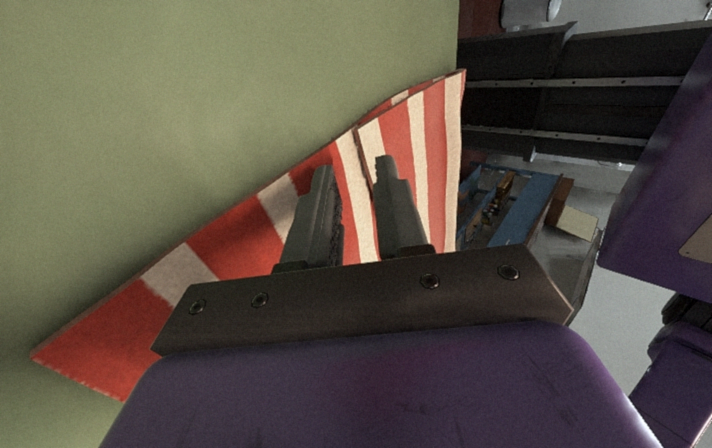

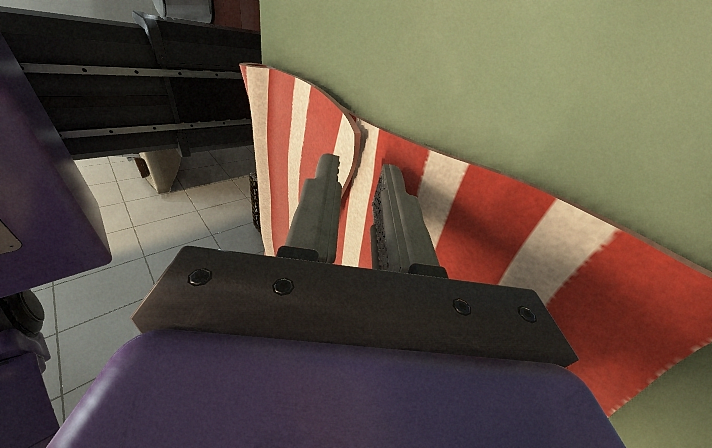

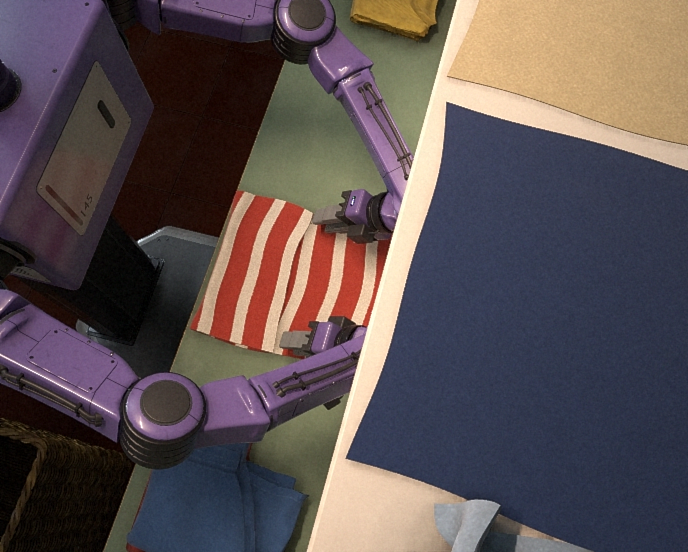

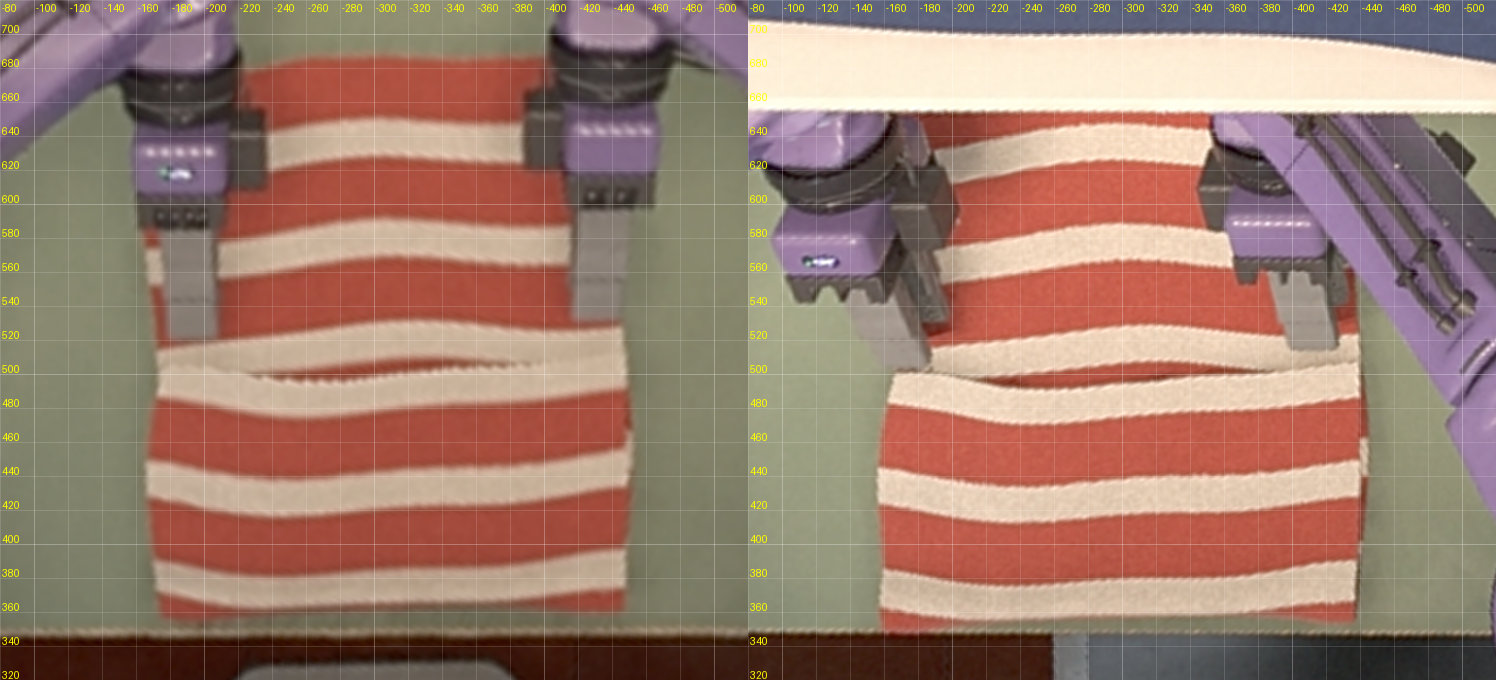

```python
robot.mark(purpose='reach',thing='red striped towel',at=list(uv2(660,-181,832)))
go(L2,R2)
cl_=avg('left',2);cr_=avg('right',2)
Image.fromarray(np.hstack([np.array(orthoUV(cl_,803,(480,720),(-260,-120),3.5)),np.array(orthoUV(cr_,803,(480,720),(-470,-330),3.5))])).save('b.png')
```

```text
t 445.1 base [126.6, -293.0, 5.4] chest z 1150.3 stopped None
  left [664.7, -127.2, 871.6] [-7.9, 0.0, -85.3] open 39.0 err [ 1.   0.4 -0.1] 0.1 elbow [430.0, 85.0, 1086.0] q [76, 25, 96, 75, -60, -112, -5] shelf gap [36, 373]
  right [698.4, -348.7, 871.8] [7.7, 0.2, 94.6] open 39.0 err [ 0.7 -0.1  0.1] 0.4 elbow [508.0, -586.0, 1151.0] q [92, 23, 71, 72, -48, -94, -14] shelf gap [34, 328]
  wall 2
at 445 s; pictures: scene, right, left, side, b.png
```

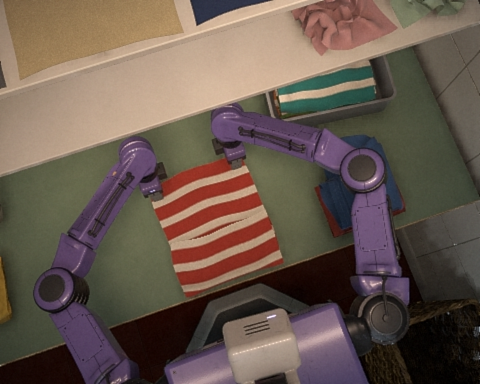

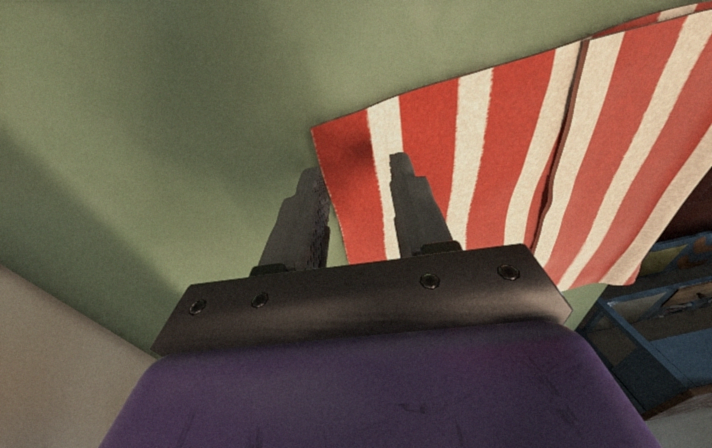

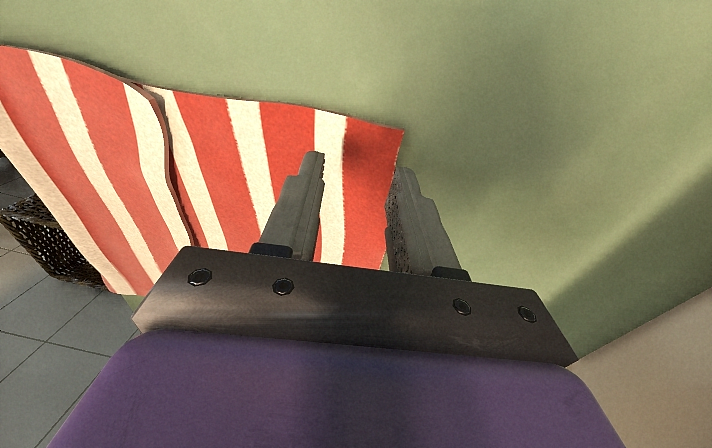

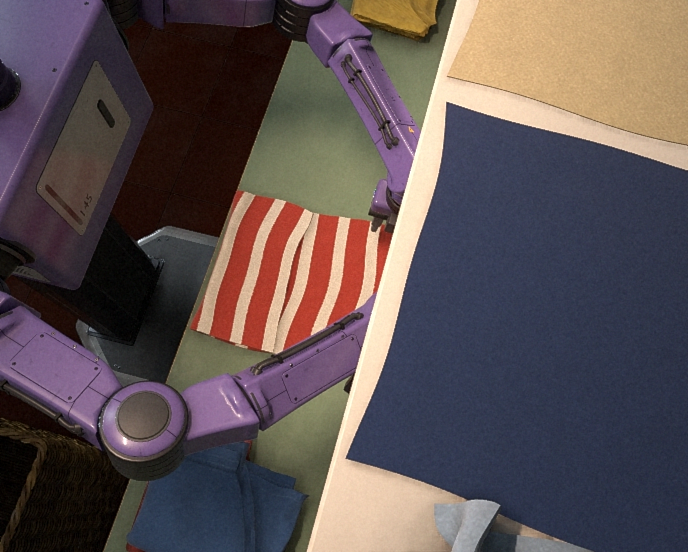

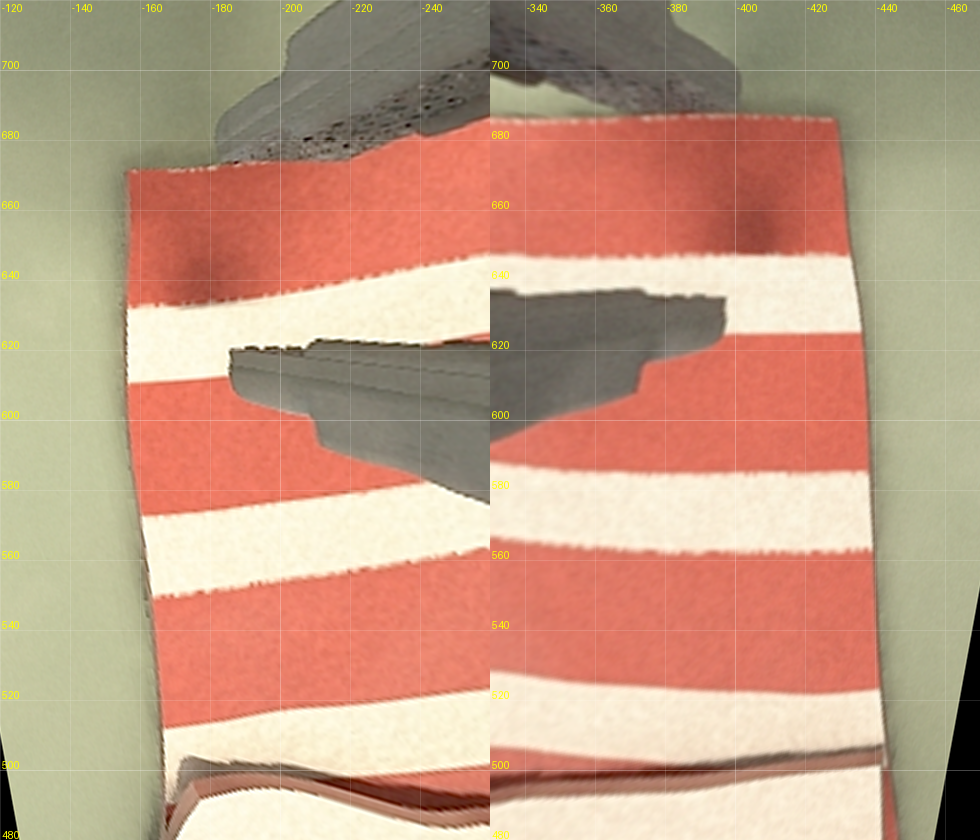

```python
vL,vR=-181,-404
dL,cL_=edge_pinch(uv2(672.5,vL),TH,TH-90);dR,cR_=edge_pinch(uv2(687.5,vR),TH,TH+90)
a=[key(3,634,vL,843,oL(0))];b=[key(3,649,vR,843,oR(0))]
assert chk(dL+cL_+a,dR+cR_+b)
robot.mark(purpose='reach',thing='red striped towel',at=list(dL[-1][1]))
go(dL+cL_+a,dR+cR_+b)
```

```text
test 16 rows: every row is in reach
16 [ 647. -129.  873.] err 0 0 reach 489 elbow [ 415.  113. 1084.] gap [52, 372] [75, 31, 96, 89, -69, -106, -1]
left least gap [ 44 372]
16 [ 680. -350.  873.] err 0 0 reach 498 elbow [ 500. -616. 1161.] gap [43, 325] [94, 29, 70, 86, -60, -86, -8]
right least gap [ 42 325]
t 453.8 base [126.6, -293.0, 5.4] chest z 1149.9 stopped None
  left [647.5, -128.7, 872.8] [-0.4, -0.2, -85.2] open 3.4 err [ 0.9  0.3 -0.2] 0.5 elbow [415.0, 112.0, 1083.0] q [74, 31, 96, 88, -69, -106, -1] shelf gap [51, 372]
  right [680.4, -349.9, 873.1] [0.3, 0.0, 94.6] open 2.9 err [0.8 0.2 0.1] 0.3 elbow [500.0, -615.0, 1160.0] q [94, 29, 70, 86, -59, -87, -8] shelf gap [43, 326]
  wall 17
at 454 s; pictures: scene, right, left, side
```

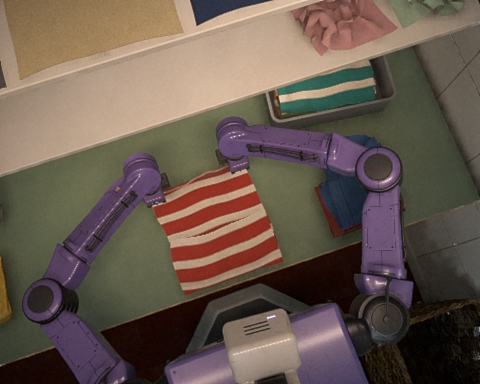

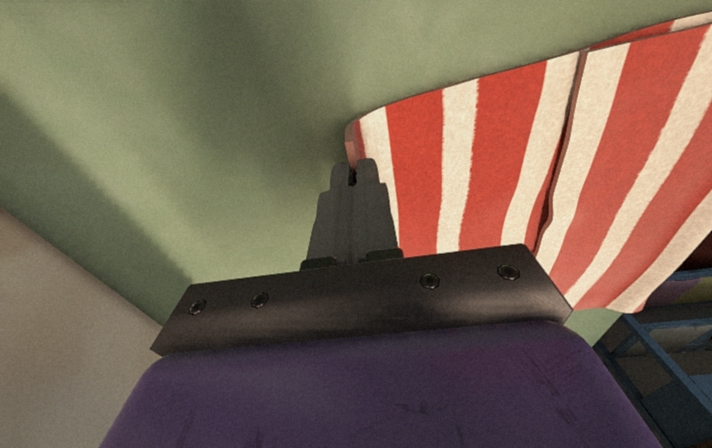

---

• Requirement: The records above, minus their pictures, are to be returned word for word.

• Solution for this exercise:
```python
robot.mark(purpose='reach',thing='red striped towel',at=list(uv2(660,-181,832)))
go(L2,R2)
cl_=avg('left',2);cr_=avg('right',2)
Image.fromarray(np.hstack([np.array(orthoUV(cl_,803,(480,720),(-260,-120),3.5)),np.array(orthoUV(cr_,803,(480,720),(-470,-330),3.5))])).save('b.png')
```

```text
t 445.1 base [126.6, -293.0, 5.4] chest z 1150.3 stopped None
  left [664.7, -127.2, 871.6] [-7.9, 0.0, -85.3] open 39.0 err [ 1.   0.4 -0.1] 0.1 elbow [430.0, 85.0, 1086.0] q [76, 25, 96, 75, -60, -112, -5] shelf gap [36, 373]
  right [698.4, -348.7, 871.8] [7.7, 0.2, 94.6] open 39.0 err [ 0.7 -0.1  0.1] 0.4 elbow [508.0, -586.0, 1151.0] q [92, 23, 71, 72, -48, -94, -14] shelf gap [34, 328]
  wall 2
at 445 s; pictures: scene, right, left, side, b.png
```






```python
vL,vR=-181,-404
dL,cL_=edge_pinch(uv2(672.5,vL),TH,TH-90);dR,cR_=edge_pinch(uv2(687.5,vR),TH,TH+90)
a=[key(3,634,vL,843,oL(0))];b=[key(3,649,vR,843,oR(0))]
assert chk(dL+cL_+a,dR+cR_+b)
robot.mark(purpose='reach',thing='red striped towel',at=list(dL[-1][1]))
go(dL+cL_+a,dR+cR_+b)
```

```text
test 16 rows: every row is in reach
16 [ 647. -129.  873.] err 0 0 reach 489 elbow [ 415.  113. 1084.] gap [52, 372] [75, 31, 96, 89, -69, -106, -1]
left least gap [ 44 372]
16 [ 680. -350.  873.] err 0 0 reach 498 elbow [ 500. -616. 1161.] gap [43, 325] [94, 29, 70, 86, -60, -86, -8]
right least gap [ 42 325]
t 453.8 base [126.6, -293.0, 5.4] chest z 1149.9 stopped None
  left [647.5, -128.7, 872.8] [-0.4, -0.2, -85.2] open 3.4 err [ 0.9  0.3 -0.2] 0.5 elbow [415.0, 112.0, 1083.0] q [74, 31, 96, 88, -69, -106, -1] shelf gap [51, 372]
  right [680.4, -349.9, 873.1] [0.3, 0.0, 94.6] open 2.9 err [0.8 0.2 0.1] 0.3 elbow [500.0, -615.0, 1160.0] q [94, 29, 70, 86, -59, -87, -8] shelf gap [43, 326]
  wall 17
at 454 s; pictures: scene, right, left, side
```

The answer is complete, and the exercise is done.